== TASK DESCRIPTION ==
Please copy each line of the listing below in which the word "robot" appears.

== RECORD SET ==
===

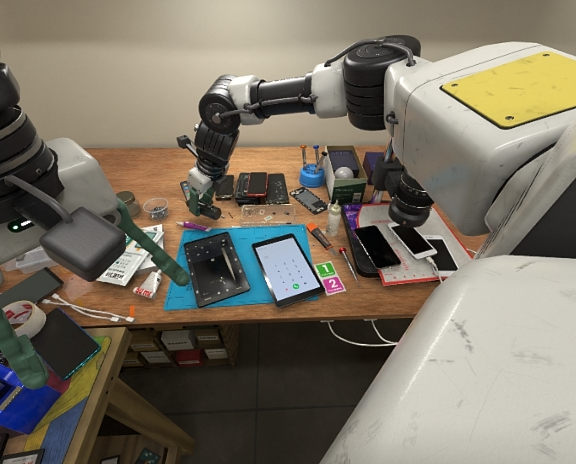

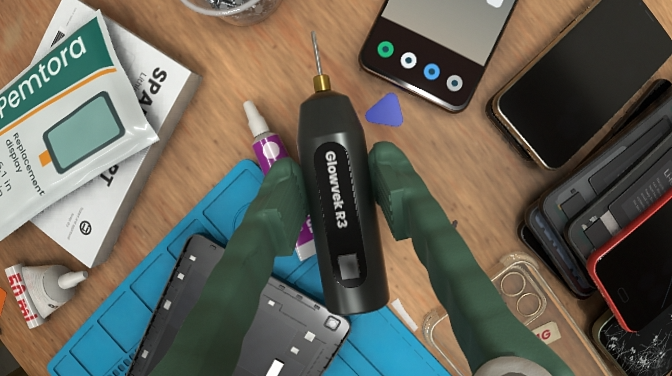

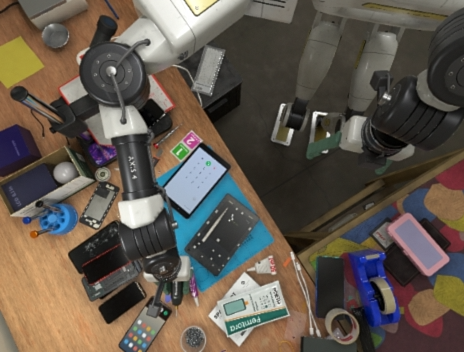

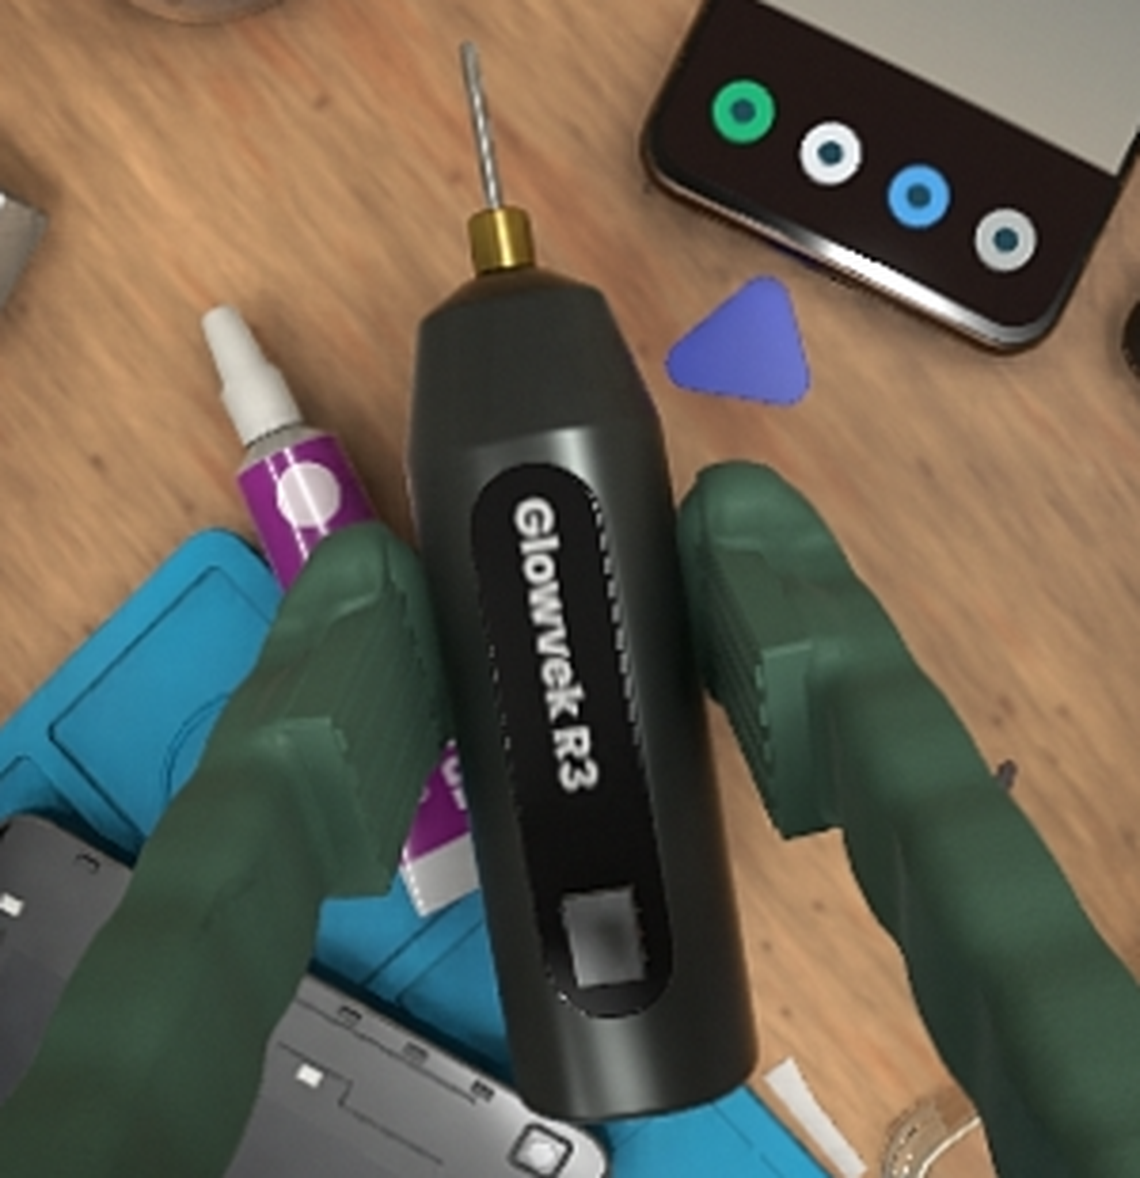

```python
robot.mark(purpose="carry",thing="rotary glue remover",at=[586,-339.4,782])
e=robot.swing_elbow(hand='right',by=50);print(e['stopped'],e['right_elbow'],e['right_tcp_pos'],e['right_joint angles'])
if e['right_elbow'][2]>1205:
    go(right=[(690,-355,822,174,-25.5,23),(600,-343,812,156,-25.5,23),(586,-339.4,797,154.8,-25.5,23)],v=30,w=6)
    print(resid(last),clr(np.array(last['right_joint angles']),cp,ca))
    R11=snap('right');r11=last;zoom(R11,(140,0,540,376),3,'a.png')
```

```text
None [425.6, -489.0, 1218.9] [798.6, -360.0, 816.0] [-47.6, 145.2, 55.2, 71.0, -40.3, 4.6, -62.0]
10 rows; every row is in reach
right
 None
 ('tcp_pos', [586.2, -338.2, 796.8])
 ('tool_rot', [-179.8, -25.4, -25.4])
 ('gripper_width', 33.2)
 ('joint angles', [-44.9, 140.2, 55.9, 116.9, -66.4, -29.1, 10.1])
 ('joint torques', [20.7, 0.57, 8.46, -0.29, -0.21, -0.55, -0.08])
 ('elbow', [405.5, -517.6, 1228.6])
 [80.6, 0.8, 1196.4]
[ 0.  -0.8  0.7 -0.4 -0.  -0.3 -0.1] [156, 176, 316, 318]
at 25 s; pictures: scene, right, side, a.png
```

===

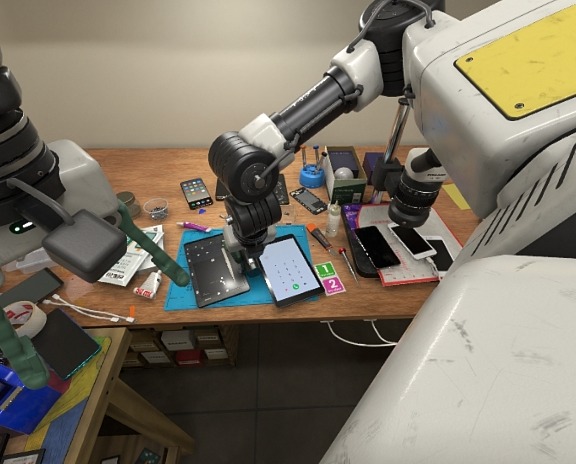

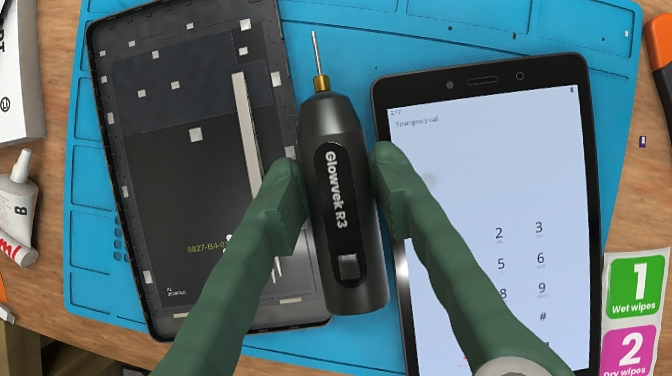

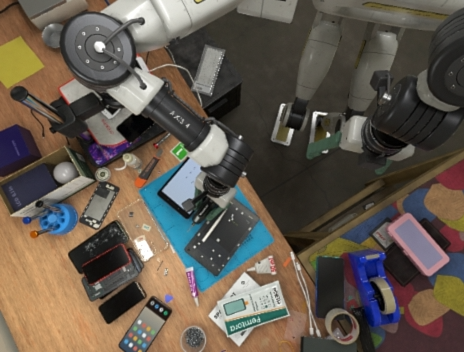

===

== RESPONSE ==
robot.mark(purpose="carry",thing="rotary glue remover",at=[586,-339.4,782])
e=robot.swing_elbow(hand='right',by=50);print(e['stopped'],e['right_elbow'],e['right_tcp_pos'],e['right_joint angles'])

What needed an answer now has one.